To communicate effectively:
- Use simple, conversational language instead of jargon.
- Share values in onboarding, training, and company meetings.
- Include examples and stories for each value.
- Publish your values where employees and candidates can see them.
You can review the original source for further context on this approach at this HubSpot company values article.
Storytelling and the HubSpot Example
HubSpot reinforces values with stories and artifacts, not just definitions. Stories make values memorable and help employees recognize them in action.
Try building a library of examples that show:
- A difficult decision made in line with values.
- A customer interaction that reflects your culture.
- An internal project where values guided trade-offs.
Use these stories in leadership talks, internal newsletters, and onboarding sessions.
Embedding HubSpot-Style Values in Daily Work
The main difference between stated values and lived values is whether they influence real decisions.

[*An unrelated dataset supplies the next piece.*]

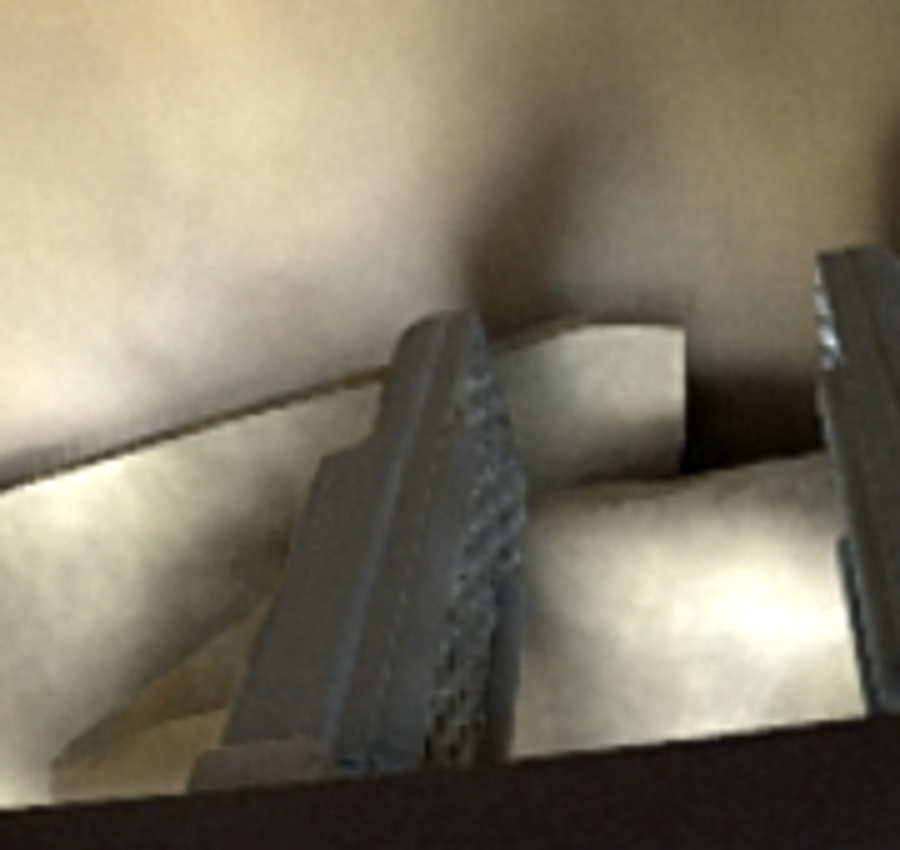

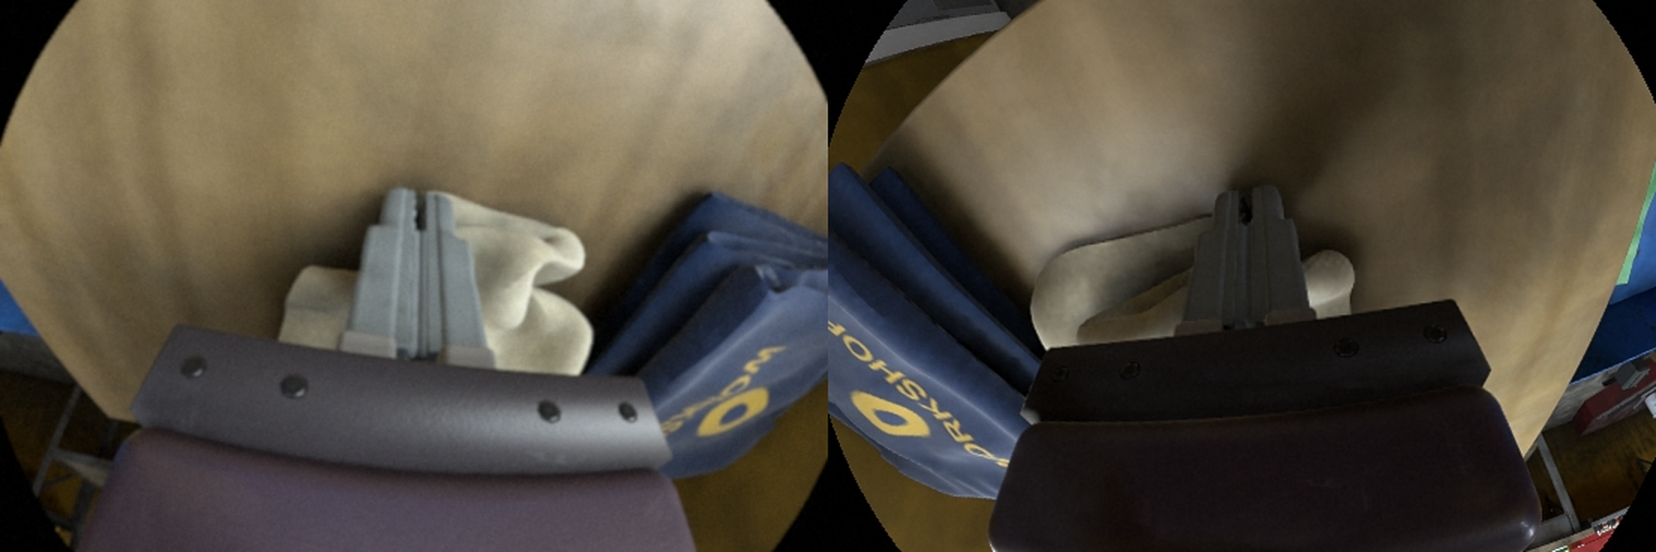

HubSpot integrates values into the full employee lifecycle so they remain visible and actionable.
4. Hire and Promote Based on Values
Values should show up in hiring criteria, interview questions, and promotion decisions. HubSpot places strong emphasis on cultural contribution, not just skill set.
To apply this:
- Add value-based questions to your interview process.

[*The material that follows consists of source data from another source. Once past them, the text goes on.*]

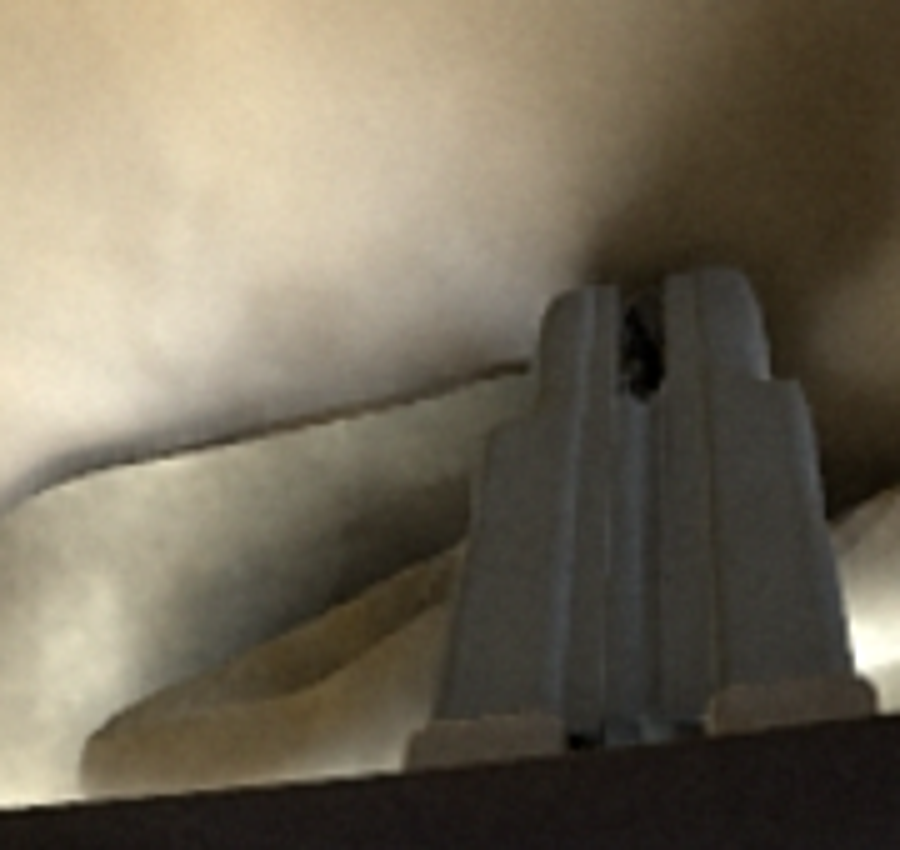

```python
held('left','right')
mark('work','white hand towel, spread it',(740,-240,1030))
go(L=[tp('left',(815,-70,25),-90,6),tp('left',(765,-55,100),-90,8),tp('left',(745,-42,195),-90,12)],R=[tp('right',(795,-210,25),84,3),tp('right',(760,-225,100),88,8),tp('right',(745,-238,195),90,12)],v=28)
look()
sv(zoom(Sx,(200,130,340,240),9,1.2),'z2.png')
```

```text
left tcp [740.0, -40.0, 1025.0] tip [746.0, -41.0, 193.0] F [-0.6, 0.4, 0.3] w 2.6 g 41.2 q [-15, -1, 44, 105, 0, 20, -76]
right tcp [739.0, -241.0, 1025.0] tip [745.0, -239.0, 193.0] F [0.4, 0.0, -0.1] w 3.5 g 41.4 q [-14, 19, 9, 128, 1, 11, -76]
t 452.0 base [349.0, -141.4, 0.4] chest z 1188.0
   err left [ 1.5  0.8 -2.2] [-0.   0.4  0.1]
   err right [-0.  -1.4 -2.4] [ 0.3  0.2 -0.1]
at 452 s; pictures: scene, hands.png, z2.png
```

- Train interviewers to probe for behaviors, not buzzwords.
- Include value alignment in performance reviews.
- Recognize and reward employees who model values consistently.
When people see that values influence real outcomes, they treat them seriously.
5. Align Policies and Perks With Values
At HubSpot, policies, benefits, and workplace norms are designed to reflect its core beliefs. Any gap between stated values and policies erodes trust.
Audit your current policies by asking:
- Where do our policies strongly support our values?
- Where do they contradict what we say we care about?
- What small changes would bring us closer to alignment?
Update guidelines, handbooks, and team practices so they reinforce the culture you want to protect.
6. Keep Values Evolving, as HubSpot Does
Values should be stable, but not frozen. HubSpot has updated how it expresses its values as the company scaled and the industry changed, while preserving the core of its culture.
Set a regular cadence to review your values:
- Survey employees about how well values match reality.
- Identify where language or examples feel outdated.
- Clarify or refine statements without losing the original intent.
This keeps your values relevant and trustworthy over time.
Using the HubSpot Model to Build Your Own Values Program
You can use the HubSpot model as a template, then customize it to your business context and size. The goal is not to copy wording, but to adopt the same level of clarity, consistency, and alignment.
To implement a complete values program:
- Define values from real cultural patterns.
- Describe behaviors that show each value in action.
- Document values in a simple, public-friendly format.
- Deploy them through hiring, performance, and leadership.
- Diagnose gaps between values and practices regularly.
- Develop updates so values stay current and credible.
Consider partnering with a strategy and operations consultancy, such as Consultevo, to help translate your values into systems, processes, and enablement materials.
Key Takeaways From the HubSpot Values Framework
Drawing on the example set by HubSpot, any organization can create values that genuinely shape its culture and performance, rather than remaining empty slogans.
- Values must be grounded in real behavior, not wishful thinking.
- Clear, specific language turns values into everyday tools.
- Visible leadership support is essential for credibility.
- Hiring, promotion, and policies should all reflect your values.
- Ongoing review keeps your value system aligned with reality.
When you take the time to define, communicate, and live your values with the same rigor that HubSpot applies, you build a culture that attracts the right people, supports better decisions, and strengthens your brand over the long term.